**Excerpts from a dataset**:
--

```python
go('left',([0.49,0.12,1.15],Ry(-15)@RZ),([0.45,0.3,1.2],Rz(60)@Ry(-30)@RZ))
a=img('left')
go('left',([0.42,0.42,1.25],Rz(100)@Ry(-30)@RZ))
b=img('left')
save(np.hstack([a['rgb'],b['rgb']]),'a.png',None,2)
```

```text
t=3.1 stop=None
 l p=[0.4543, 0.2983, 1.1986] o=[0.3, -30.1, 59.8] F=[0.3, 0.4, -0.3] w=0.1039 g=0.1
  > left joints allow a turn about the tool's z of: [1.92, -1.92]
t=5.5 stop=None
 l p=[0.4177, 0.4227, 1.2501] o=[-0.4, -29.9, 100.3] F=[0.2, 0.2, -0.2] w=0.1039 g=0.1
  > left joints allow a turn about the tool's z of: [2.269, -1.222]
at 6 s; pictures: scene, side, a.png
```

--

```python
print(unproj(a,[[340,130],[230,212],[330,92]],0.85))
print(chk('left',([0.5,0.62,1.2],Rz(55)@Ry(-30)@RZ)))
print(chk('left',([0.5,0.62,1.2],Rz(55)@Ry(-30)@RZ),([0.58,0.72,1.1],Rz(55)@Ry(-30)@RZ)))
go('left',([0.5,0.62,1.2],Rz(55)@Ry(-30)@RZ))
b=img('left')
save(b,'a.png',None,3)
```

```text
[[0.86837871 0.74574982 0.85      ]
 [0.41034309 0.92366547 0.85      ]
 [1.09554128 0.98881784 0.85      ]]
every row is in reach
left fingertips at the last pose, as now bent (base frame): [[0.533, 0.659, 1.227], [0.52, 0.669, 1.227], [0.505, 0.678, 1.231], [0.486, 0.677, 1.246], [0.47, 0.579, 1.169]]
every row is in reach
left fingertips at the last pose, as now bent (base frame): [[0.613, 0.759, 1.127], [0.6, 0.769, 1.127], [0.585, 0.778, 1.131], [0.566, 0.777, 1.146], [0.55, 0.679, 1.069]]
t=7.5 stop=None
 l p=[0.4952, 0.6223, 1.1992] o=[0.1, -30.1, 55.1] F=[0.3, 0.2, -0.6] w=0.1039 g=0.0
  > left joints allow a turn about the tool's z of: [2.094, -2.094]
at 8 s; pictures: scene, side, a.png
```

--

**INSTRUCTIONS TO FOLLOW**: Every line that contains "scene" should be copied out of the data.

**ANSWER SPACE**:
at 6 s; pictures: scene, side, a.png
at 8 s; pictures: scene, side, a.png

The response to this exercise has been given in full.